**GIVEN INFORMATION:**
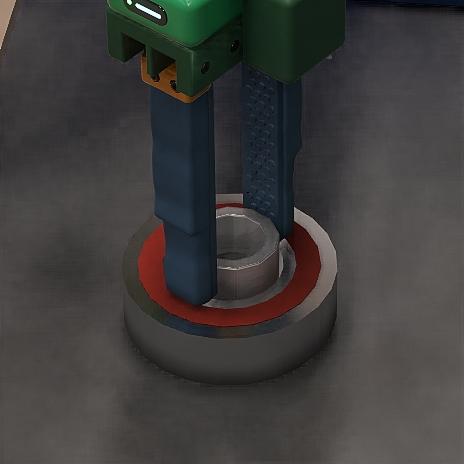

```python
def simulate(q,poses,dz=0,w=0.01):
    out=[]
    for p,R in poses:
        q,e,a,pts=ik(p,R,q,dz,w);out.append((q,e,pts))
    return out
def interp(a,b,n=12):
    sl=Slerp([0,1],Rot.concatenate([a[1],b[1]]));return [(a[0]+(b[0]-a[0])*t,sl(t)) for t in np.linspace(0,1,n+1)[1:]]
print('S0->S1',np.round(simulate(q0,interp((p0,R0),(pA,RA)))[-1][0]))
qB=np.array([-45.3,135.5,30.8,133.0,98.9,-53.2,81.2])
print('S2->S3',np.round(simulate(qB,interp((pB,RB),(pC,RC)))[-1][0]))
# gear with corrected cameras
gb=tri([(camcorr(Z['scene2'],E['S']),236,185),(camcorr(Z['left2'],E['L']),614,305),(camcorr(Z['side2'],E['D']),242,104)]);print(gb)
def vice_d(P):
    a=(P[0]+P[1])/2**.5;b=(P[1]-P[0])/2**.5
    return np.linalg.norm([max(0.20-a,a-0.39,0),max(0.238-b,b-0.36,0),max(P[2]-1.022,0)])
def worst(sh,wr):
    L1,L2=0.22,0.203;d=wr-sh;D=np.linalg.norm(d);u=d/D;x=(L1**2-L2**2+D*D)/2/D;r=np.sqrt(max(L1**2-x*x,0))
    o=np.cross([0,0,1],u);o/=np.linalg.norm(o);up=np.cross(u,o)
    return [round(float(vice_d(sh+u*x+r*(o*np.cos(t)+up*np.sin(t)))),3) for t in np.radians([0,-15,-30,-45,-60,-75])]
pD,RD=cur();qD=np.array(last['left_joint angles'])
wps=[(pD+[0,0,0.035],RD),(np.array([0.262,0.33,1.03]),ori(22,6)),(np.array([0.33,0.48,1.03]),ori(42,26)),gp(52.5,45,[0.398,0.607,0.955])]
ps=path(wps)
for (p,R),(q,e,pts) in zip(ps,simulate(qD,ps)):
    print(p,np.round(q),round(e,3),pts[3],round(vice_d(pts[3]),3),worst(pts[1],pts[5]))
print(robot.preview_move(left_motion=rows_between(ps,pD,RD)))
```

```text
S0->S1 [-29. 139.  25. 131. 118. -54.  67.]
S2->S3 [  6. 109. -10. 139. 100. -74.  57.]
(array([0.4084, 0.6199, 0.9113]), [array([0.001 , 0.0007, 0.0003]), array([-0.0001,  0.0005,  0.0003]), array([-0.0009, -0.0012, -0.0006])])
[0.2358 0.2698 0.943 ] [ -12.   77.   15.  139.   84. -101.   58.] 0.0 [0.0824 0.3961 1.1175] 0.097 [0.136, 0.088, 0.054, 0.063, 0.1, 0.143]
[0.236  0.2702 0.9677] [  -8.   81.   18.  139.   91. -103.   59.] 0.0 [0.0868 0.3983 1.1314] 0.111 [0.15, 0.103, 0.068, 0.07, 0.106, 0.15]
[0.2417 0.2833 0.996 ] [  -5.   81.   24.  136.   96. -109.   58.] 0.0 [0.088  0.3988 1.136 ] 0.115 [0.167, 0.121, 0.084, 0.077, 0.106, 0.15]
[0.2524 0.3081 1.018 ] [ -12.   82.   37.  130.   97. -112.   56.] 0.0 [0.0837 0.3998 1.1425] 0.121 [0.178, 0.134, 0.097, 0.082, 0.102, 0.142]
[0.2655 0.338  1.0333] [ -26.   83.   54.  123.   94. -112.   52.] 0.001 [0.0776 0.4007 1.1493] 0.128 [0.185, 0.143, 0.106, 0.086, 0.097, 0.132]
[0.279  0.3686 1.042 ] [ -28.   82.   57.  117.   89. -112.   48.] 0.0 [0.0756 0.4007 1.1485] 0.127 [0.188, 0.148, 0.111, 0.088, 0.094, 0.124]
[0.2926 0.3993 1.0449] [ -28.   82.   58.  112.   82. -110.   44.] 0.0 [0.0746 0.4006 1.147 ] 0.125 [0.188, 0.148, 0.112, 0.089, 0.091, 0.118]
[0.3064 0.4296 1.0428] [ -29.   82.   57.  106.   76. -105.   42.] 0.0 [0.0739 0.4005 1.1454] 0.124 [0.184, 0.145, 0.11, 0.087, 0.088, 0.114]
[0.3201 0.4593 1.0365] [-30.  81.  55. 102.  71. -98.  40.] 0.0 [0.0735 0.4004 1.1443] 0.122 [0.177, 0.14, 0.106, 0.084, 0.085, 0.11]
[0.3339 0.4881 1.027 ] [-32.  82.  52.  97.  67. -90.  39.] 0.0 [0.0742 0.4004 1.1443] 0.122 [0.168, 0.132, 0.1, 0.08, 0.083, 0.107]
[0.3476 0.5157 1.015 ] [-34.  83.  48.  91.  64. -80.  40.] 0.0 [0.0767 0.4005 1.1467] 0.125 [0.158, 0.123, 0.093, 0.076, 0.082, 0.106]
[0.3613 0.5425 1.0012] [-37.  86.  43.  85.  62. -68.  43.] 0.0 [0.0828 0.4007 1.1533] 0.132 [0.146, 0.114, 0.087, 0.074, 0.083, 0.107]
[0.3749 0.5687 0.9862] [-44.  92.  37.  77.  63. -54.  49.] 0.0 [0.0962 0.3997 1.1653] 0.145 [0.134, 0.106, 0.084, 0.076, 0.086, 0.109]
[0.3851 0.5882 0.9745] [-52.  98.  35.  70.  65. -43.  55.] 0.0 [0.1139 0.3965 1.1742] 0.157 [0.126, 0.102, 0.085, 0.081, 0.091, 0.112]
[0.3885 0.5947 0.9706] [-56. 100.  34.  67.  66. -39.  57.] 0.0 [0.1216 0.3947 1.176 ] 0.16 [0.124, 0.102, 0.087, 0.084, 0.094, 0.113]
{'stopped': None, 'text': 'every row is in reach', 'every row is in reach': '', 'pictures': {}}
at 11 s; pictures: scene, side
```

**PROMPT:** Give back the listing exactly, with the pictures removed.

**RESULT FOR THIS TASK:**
```python
def simulate(q,poses,dz=0,w=0.01):
    out=[]
    for p,R in poses:
        q,e,a,pts=ik(p,R,q,dz,w);out.append((q,e,pts))
    return out
def interp(a,b,n=12):
    sl=Slerp([0,1],Rot.concatenate([a[1],b[1]]));return [(a[0]+(b[0]-a[0])*t,sl(t)) for t in np.linspace(0,1,n+1)[1:]]
print('S0->S1',np.round(simulate(q0,interp((p0,R0),(pA,RA)))[-1][0]))
qB=np.array([-45.3,135.5,30.8,133.0,98.9,-53.2,81.2])
print('S2->S3',np.round(simulate(qB,interp((pB,RB),(pC,RC)))[-1][0]))
# gear with corrected cameras
gb=tri([(camcorr(Z['scene2'],E['S']),236,185),(camcorr(Z['left2'],E['L']),614,305),(camcorr(Z['side2'],E['D']),242,104)]);print(gb)
def vice_d(P):
    a=(P[0]+P[1])/2**.5;b=(P[1]-P[0])/2**.5
    return np.linalg.norm([max(0.20-a,a-0.39,0),max(0.238-b,b-0.36,0),max(P[2]-1.022,0)])
def worst(sh,wr):
    L1,L2=0.22,0.203;d=wr-sh;D=np.linalg.norm(d);u=d/D;x=(L1**2-L2**2+D*D)/2/D;r=np.sqrt(max(L1**2-x*x,0))
    o=np.cross([0,0,1],u);o/=np.linalg.norm(o);up=np.cross(u,o)
    return [round(float(vice_d(sh+u*x+r*(o*np.cos(t)+up*np.sin(t)))),3) for t in np.radians([0,-15,-30,-45,-60,-75])]
pD,RD=cur();qD=np.array(last['left_joint angles'])
wps=[(pD+[0,0,0.035],RD),(np.array([0.262,0.33,1.03]),ori(22,6)),(np.array([0.33,0.48,1.03]),ori(42,26)),gp(52.5,45,[0.398,0.607,0.955])]
ps=path(wps)
for (p,R),(q,e,pts) in zip(ps,simulate(qD,ps)):
    print(p,np.round(q),round(e,3),pts[3],round(vice_d(pts[3]),3),worst(pts[1],pts[5]))
print(robot.preview_move(left_motion=rows_between(ps,pD,RD)))
```

```text
S0->S1 [-29. 139.  25. 131. 118. -54.  67.]
S2->S3 [  6. 109. -10. 139. 100. -74.  57.]
(array([0.4084, 0.6199, 0.9113]), [array([0.001 , 0.0007, 0.0003]), array([-0.0001,  0.0005,  0.0003]), array([-0.0009, -0.0012, -0.0006])])
[0.2358 0.2698 0.943 ] [ -12.   77.   15.  139.   84. -101.   58.] 0.0 [0.0824 0.3961 1.1175] 0.097 [0.136, 0.088, 0.054, 0.063, 0.1, 0.143]
[0.236  0.2702 0.9677] [  -8.   81.   18.  139.   91. -103.   59.] 0.0 [0.0868 0.3983 1.1314] 0.111 [0.15, 0.103, 0.068, 0.07, 0.106, 0.15]
[0.2417 0.2833 0.996 ] [  -5.   81.   24.  136.   96. -109.   58.] 0.0 [0.088  0.3988 1.136 ] 0.115 [0.167, 0.121, 0.084, 0.077, 0.106, 0.15]
[0.2524 0.3081 1.018 ] [ -12.   82.   37.  130.   97. -112.   56.] 0.0 [0.0837 0.3998 1.1425] 0.121 [0.178, 0.134, 0.097, 0.082, 0.102, 0.142]
[0.2655 0.338  1.0333] [ -26.   83.   54.  123.   94. -112.   52.] 0.001 [0.0776 0.4007 1.1493] 0.128 [0.185, 0.143, 0.106, 0.086, 0.097, 0.132]
[0.279  0.3686 1.042 ] [ -28.   82.   57.  117.   89. -112.   48.] 0.0 [0.0756 0.4007 1.1485] 0.127 [0.188, 0.148, 0.111, 0.088, 0.094, 0.124]
[0.2926 0.3993 1.0449] [ -28.   82.   58.  112.   82. -110.   44.] 0.0 [0.0746 0.4006 1.147 ] 0.125 [0.188, 0.148, 0.112, 0.089, 0.091, 0.118]
[0.3064 0.4296 1.0428] [ -29.   82.   57.  106.   76. -105.   42.] 0.0 [0.0739 0.4005 1.1454] 0.124 [0.184, 0.145, 0.11, 0.087, 0.088, 0.114]
[0.3201 0.4593 1.0365] [-30.  81.  55. 102.  71. -98.  40.] 0.0 [0.0735 0.4004 1.1443] 0.122 [0.177, 0.14, 0.106, 0.084, 0.085, 0.11]
[0.3339 0.4881 1.027 ] [-32.  82.  52.  97.  67. -90.  39.] 0.0 [0.0742 0.4004 1.1443] 0.122 [0.168, 0.132, 0.1, 0.08, 0.083, 0.107]
[0.3476 0.5157 1.015 ] [-34.  83.  48.  91.  64. -80.  40.] 0.0 [0.0767 0.4005 1.1467] 0.125 [0.158, 0.123, 0.093, 0.076, 0.082, 0.106]
[0.3613 0.5425 1.0012] [-37.  86.  43.  85.  62. -68.  43.] 0.0 [0.0828 0.4007 1.1533] 0.132 [0.146, 0.114, 0.087, 0.074, 0.083, 0.107]
[0.3749 0.5687 0.9862] [-44.  92.  37.  77.  63. -54.  49.] 0.0 [0.0962 0.3997 1.1653] 0.145 [0.134, 0.106, 0.084, 0.076, 0.086, 0.109]
[0.3851 0.5882 0.9745] [-52.  98.  35.  70.  65. -43.  55.] 0.0 [0.1139 0.3965 1.1742] 0.157 [0.126, 0.102, 0.085, 0.081, 0.091, 0.112]
[0.3885 0.5947 0.9706] [-56. 100.  34.  67.  66. -39.  57.] 0.0 [0.1216 0.3947 1.176 ] 0.16 [0.124, 0.102, 0.087, 0.084, 0.094, 0.113]
{'stopped': None, 'text': 'every row is in reach', 'every row is in reach': '', 'pictures': {}}
at 11 s; pictures: scene, side
```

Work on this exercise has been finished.